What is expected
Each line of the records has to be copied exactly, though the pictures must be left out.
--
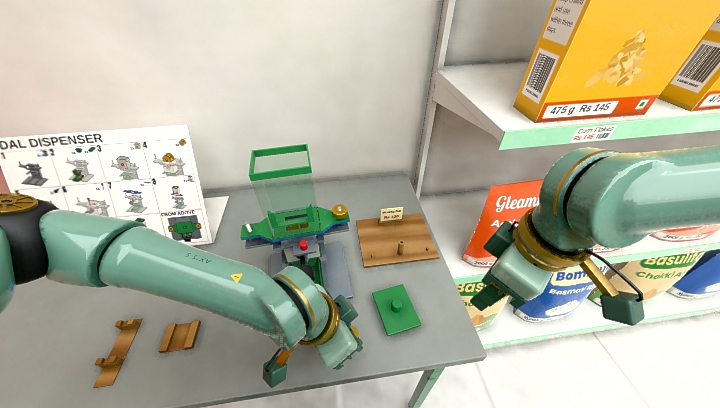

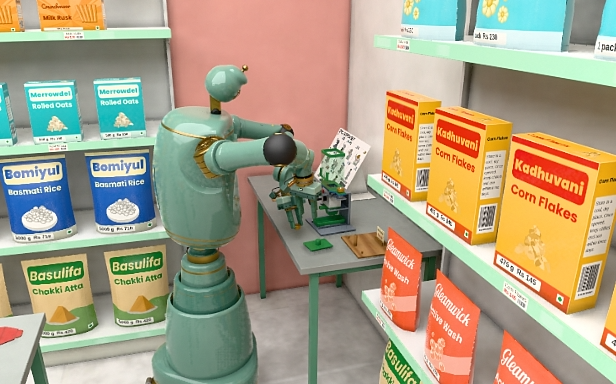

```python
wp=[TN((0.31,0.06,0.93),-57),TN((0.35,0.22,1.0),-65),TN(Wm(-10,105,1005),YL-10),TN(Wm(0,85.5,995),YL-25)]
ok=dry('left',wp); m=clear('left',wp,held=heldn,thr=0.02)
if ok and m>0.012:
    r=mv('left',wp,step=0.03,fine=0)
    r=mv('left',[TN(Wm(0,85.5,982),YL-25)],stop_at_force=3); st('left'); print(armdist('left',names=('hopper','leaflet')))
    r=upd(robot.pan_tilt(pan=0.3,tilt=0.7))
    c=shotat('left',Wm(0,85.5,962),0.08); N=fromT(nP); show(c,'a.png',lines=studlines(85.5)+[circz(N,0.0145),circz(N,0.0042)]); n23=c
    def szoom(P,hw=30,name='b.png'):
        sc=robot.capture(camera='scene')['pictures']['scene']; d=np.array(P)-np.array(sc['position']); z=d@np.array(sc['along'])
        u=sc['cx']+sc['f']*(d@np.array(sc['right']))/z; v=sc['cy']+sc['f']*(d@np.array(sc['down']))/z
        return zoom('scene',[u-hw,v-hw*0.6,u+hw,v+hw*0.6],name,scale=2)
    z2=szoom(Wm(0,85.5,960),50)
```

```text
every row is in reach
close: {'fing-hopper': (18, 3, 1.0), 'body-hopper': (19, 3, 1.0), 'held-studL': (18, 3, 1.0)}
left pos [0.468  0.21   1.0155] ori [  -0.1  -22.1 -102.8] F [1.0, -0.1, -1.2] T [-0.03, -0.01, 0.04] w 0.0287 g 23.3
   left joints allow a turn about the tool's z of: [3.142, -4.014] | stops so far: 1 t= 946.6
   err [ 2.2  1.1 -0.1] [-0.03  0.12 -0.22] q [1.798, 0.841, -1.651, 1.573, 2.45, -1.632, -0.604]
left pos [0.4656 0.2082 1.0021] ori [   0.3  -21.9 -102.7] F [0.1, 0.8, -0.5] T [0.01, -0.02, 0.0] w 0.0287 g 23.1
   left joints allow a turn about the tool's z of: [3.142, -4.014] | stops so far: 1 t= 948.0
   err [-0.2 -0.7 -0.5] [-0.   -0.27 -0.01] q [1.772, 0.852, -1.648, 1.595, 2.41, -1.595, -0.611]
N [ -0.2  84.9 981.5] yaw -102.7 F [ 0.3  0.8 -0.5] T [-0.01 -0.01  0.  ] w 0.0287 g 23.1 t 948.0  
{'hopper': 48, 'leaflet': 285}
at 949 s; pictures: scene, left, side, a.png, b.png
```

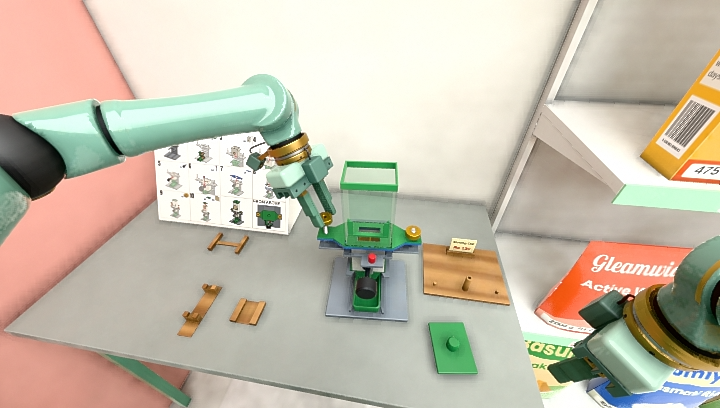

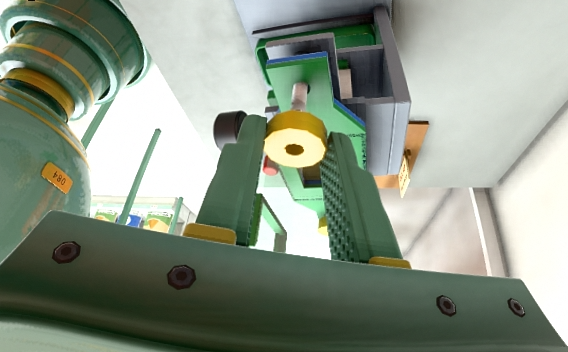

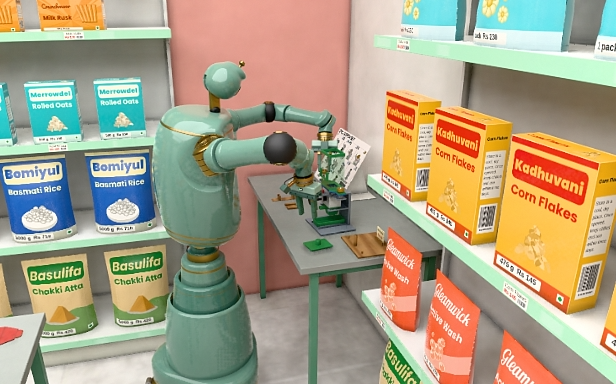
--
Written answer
```python
wp=[TN((0.31,0.06,0.93),-57),TN((0.35,0.22,1.0),-65),TN(Wm(-10,105,1005),YL-10),TN(Wm(0,85.5,995),YL-25)]
ok=dry('left',wp); m=clear('left',wp,held=heldn,thr=0.02)
if ok and m>0.012:
    r=mv('left',wp,step=0.03,fine=0)
    r=mv('left',[TN(Wm(0,85.5,982),YL-25)],stop_at_force=3); st('left'); print(armdist('left',names=('hopper','leaflet')))
    r=upd(robot.pan_tilt(pan=0.3,tilt=0.7))
    c=shotat('left',Wm(0,85.5,962),0.08); N=fromT(nP); show(c,'a.png',lines=studlines(85.5)+[circz(N,0.0145),circz(N,0.0042)]); n23=c
    def szoom(P,hw=30,name='b.png'):
        sc=robot.capture(camera='scene')['pictures']['scene']; d=np.array(P)-np.array(sc['position']); z=d@np.array(sc['along'])
        u=sc['cx']+sc['f']*(d@np.array(sc['right']))/z; v=sc['cy']+sc['f']*(d@np.array(sc['down']))/z
        return zoom('scene',[u-hw,v-hw*0.6,u+hw,v+hw*0.6],name,scale=2)
    z2=szoom(Wm(0,85.5,960),50)
```

```text
every row is in reach
close: {'fing-hopper': (18, 3, 1.0), 'body-hopper': (19, 3, 1.0), 'held-studL': (18, 3, 1.0)}
left pos [0.468  0.21   1.0155] ori [  -0.1  -22.1 -102.8] F [1.0, -0.1, -1.2] T [-0.03, -0.01, 0.04] w 0.0287 g 23.3
   left joints allow a turn about the tool's z of: [3.142, -4.014] | stops so far: 1 t= 946.6
   err [ 2.2  1.1 -0.1] [-0.03  0.12 -0.22] q [1.798, 0.841, -1.651, 1.573, 2.45, -1.632, -0.604]
left pos [0.4656 0.2082 1.0021] ori [   0.3  -21.9 -102.7] F [0.1, 0.8, -0.5] T [0.01, -0.02, 0.0] w 0.0287 g 23.1
   left joints allow a turn about the tool's z of: [3.142, -4.014] | stops so far: 1 t= 948.0
   err [-0.2 -0.7 -0.5] [-0.   -0.27 -0.01] q [1.772, 0.852, -1.648, 1.595, 2.41, -1.595, -0.611]
N [ -0.2  84.9 981.5] yaw -102.7 F [ 0.3  0.8 -0.5] T [-0.01 -0.01  0.  ] w 0.0287 g 23.1 t 948.0  
{'hopper': 48, 'leaflet': 285}
at 949 s; pictures: scene, left, side, a.png, b.png
```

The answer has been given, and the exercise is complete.